Africa Reading Challenge: 25 participants + new recommendations

In December 2007 I posted the Africa Reading Challenge and have greatly enjoyed the response: 25 readers have posted reading lists and 14 reviews have been posted on books dealing with countries as diverse as Senegal, Sudan, Sierra Leone, and South Africa.  (The challenge goes throughout the year, so newcomers are welcome!)

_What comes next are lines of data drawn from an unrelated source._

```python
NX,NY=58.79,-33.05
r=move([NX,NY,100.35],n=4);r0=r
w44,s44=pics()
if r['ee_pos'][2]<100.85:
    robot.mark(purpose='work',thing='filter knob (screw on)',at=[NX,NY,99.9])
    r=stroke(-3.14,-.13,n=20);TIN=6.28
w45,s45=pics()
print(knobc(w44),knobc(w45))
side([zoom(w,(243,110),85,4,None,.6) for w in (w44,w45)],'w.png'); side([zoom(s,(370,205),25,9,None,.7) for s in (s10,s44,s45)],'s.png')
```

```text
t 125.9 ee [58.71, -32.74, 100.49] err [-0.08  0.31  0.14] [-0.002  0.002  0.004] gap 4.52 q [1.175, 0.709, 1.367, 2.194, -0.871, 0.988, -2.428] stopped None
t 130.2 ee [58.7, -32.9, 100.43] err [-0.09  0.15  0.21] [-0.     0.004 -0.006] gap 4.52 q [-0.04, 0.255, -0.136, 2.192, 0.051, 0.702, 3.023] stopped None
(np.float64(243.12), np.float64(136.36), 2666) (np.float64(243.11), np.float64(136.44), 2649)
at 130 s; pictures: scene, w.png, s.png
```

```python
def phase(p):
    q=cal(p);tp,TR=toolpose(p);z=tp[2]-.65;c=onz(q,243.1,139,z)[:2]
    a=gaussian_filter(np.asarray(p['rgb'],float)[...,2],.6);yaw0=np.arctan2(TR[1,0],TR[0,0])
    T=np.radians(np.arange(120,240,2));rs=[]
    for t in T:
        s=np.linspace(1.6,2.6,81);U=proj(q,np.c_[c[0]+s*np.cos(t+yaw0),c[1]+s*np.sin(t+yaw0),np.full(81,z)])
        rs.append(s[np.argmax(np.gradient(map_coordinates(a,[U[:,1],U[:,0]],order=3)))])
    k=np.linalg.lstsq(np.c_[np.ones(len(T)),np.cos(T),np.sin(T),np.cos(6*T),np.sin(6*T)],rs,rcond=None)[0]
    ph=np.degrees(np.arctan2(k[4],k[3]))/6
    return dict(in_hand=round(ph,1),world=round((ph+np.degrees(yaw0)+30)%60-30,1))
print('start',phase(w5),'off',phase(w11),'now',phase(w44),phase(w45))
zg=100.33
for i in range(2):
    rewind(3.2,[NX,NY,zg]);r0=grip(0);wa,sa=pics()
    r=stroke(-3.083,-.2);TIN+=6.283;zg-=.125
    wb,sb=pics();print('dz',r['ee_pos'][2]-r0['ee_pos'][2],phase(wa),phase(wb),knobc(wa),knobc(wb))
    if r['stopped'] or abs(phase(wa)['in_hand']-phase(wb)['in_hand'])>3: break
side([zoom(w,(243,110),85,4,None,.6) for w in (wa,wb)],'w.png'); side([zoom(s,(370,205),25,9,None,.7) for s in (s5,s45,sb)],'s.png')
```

Kathleen Sheldon, a researcher focusing on African women’s history, adds some nice suggestions I hadn’t encountered (for the most part), focusing on African authors:

My suggestions: Ousmane Sembene, God’s Bits of Wood (fantastic novel about a railway strike in Senegal); Ellen Kuzwayo, Call Me Woman (South African autobiography); Buchi Emecheta, The Joys of Motherhood (Nigerian novel, she has written several other novels as well) ; and Doreen Baingana, Tropical Fish:Tales from Entebbe (Ugandan stories). For some further ideas about novels, have a look at the book African Novels in the Classroom, edited by Margaret Jean Hay, which includes essays on 24 novels by African writers. Also, see the Feminist Press publications on Women Writing Africa – they now have three regional volumes (southern, east, and west Africa) – these are extensive compilations are probably too much to read for this challenge, but will introduce you to many wonderful women authors.